Et si le Front national bénéficie d’une dynamique réelle, la
progression de son socle partisan lui permet uniquement
de rattraper son retard sur les deux principales formations
politiques de la gauche et de la droite. Le FN profite ainsi
du fossé qui se creuse entre les partis de gouvernement et
de larges pans de la population, au premier rang desquels
les milieux populaires mais aussi, fait nouveau, la
population active dans son ensemble.
Par ailleurs, la montée en puissance des personnes se
déclarant « sans préférence partisane » constitue un
enseignement important, tant l’issue de la prochaine
élection présidentielle pourra être déterminée par leur
choix.

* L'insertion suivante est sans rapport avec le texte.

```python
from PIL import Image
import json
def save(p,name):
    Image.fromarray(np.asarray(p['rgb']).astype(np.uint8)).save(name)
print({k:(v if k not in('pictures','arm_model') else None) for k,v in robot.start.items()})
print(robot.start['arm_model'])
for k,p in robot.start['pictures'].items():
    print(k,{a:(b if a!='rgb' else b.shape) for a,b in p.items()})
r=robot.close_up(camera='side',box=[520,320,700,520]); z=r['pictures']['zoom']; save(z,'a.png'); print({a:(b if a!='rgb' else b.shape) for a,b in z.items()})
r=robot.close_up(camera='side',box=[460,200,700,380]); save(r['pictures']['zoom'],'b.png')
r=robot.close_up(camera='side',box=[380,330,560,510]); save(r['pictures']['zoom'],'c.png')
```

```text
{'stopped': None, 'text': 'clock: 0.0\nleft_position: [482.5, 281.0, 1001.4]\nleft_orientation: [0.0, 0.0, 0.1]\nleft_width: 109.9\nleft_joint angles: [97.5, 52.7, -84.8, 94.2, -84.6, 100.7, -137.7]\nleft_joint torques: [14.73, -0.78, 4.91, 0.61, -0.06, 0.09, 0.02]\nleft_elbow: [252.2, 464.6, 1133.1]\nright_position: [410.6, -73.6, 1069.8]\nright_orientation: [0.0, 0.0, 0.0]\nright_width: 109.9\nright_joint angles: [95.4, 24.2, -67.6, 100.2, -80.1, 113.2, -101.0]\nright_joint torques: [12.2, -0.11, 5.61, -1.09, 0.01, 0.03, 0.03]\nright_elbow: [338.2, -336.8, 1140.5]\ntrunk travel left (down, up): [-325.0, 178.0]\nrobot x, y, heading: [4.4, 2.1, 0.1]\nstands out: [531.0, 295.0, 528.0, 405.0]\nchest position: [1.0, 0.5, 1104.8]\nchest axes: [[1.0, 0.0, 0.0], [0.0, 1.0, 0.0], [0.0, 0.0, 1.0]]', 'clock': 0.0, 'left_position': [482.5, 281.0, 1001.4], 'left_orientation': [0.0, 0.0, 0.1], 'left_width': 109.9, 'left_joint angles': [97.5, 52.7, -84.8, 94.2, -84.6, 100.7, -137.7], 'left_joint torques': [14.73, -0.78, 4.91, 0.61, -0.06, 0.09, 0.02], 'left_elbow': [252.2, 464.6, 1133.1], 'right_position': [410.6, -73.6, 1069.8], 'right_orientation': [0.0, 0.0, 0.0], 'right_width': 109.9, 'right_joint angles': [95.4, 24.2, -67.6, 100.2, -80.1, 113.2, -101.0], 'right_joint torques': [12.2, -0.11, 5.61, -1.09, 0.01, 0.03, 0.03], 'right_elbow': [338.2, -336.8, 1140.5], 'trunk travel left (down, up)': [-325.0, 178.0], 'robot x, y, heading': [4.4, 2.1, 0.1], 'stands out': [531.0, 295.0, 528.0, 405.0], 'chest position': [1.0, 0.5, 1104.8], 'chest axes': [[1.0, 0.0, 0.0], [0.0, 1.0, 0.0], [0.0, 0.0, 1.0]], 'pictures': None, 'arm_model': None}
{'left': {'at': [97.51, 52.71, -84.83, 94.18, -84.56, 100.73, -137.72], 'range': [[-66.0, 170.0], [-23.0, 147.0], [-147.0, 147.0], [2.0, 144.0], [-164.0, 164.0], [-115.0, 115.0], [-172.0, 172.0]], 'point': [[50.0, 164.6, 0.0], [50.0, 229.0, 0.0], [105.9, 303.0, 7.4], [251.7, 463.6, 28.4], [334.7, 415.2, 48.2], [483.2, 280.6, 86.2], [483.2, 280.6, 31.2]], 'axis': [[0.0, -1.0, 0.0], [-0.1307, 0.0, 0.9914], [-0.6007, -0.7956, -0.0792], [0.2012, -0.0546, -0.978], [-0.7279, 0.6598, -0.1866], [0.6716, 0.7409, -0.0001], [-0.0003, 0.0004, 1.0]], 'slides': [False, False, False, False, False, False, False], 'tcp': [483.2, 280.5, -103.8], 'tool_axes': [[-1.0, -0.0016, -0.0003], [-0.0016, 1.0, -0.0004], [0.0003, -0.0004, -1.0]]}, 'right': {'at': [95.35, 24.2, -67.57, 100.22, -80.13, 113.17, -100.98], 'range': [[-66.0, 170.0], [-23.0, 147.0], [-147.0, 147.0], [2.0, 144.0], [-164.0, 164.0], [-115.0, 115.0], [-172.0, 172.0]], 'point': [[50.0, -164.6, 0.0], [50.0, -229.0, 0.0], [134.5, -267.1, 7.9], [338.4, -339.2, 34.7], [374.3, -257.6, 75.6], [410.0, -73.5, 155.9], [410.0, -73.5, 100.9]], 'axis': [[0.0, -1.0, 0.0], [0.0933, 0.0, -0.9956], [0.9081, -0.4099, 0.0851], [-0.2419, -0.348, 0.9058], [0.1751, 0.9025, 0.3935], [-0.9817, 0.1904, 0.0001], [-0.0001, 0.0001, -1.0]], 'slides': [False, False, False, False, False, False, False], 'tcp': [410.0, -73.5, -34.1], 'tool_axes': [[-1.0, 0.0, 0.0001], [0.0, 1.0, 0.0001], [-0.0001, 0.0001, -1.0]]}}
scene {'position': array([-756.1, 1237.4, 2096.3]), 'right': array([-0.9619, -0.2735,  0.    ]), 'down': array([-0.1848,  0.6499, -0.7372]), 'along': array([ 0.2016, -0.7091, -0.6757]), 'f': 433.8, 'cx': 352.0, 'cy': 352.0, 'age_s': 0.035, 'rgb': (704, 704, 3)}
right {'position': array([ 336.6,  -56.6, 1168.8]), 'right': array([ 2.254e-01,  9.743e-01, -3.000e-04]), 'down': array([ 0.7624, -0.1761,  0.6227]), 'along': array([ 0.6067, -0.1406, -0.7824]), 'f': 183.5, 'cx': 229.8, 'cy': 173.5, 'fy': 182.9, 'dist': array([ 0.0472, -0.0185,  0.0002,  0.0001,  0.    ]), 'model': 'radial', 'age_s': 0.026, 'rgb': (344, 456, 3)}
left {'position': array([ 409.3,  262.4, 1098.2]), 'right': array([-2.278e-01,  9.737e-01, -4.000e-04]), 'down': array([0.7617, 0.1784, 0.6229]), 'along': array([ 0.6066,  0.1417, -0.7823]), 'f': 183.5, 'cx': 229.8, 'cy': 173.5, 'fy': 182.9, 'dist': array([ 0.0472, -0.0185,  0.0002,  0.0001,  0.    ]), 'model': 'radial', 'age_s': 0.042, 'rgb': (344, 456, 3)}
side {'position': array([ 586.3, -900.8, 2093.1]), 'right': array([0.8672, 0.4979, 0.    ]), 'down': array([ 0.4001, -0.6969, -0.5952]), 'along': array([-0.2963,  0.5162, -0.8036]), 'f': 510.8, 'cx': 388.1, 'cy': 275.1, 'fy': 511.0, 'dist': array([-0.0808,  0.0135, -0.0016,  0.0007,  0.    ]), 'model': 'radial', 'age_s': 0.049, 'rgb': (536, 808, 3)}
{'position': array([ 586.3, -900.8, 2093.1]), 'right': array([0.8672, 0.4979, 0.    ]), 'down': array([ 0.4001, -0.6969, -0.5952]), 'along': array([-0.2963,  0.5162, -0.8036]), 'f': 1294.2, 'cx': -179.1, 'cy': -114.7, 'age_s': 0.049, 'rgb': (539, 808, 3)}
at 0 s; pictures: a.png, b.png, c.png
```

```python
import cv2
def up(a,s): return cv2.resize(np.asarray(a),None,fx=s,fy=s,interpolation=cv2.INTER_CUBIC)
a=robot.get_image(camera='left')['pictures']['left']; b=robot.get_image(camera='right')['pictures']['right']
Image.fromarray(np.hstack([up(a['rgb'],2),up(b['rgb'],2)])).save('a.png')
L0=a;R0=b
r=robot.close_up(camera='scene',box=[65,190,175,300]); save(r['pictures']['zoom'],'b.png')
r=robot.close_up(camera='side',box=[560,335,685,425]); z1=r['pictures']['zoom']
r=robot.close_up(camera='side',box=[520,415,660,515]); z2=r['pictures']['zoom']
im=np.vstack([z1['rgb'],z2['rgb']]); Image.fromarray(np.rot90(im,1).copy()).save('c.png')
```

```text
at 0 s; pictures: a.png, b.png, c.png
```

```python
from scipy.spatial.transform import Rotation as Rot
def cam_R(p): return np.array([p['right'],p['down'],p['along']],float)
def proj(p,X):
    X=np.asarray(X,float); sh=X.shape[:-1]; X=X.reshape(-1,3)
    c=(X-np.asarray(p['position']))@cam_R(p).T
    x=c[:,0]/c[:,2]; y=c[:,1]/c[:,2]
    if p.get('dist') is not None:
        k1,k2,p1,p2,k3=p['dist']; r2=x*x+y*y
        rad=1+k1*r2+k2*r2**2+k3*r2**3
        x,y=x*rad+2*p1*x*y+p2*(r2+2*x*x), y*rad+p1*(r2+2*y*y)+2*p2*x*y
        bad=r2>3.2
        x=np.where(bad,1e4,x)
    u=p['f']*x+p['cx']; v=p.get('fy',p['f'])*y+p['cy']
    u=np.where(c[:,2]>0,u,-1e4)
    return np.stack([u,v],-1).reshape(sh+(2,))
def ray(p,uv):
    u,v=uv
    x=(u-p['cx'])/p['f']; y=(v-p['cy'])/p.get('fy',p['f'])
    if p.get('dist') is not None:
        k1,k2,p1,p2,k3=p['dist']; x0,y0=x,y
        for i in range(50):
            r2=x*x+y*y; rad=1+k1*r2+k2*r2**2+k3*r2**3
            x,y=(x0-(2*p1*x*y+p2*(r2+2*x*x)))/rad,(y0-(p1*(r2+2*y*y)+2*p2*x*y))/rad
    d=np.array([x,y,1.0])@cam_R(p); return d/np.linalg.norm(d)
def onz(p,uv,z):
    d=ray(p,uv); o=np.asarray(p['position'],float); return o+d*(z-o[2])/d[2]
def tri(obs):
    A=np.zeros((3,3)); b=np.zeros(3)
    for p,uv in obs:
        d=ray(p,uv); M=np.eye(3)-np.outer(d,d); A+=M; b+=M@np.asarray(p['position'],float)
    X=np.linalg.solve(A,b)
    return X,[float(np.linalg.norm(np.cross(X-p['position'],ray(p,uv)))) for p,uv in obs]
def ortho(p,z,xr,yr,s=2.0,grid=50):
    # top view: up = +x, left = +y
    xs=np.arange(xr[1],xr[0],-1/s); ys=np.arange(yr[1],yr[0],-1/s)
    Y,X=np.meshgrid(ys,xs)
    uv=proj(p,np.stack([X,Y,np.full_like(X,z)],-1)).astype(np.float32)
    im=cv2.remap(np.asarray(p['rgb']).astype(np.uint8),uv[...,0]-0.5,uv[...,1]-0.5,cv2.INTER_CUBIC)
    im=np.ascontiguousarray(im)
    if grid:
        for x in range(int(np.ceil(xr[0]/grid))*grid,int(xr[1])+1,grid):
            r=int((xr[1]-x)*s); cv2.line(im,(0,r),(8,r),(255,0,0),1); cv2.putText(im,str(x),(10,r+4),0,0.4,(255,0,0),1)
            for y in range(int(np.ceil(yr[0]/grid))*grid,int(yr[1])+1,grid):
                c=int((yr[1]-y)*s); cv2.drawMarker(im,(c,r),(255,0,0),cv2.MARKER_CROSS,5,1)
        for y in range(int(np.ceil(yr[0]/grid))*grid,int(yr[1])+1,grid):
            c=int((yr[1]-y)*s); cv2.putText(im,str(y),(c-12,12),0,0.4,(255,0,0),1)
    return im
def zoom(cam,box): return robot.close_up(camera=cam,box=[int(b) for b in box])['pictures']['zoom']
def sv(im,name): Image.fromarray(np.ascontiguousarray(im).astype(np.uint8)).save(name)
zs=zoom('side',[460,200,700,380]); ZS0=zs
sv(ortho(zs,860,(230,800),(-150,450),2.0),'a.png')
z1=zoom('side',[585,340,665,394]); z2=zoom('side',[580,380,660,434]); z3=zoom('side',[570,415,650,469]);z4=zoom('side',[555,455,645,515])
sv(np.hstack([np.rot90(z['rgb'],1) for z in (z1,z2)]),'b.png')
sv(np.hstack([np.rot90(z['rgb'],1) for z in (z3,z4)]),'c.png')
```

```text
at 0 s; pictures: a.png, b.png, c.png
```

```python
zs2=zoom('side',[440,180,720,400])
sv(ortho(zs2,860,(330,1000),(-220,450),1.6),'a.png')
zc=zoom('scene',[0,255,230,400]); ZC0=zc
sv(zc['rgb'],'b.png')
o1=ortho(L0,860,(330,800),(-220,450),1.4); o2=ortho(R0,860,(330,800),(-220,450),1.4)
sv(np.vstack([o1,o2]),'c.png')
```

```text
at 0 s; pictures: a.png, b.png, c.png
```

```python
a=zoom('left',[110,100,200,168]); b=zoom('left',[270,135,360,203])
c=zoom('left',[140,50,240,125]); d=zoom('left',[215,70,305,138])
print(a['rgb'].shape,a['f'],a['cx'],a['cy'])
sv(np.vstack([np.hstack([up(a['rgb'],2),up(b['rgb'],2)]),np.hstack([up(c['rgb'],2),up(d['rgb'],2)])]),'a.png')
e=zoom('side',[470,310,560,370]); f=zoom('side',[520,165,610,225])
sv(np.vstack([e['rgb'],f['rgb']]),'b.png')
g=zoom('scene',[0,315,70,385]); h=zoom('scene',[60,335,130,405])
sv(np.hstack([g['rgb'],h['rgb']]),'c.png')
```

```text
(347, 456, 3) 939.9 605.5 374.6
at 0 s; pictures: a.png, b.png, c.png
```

Car sauf à ce que la prochaine élection présidentielle
soit le théâtre d’une abstention massive, bon nombre des
électeurs n’exprimant aujourd’hui aucune préférence
partisane participeront au scrutin phare de la vie politique
française.
Partant de ce constat, la construction d’une majorité
présidentielle durable apparaît plus que jamais liée à la
capacité du futur vainqueur à dépasser voire à s’affranchir
des logiques partisanes traditionnelles pour bâtir une
majorité de projet, laquelle pourrait d’ailleurs précéder
une éventuelle recomposition de l’espace politique.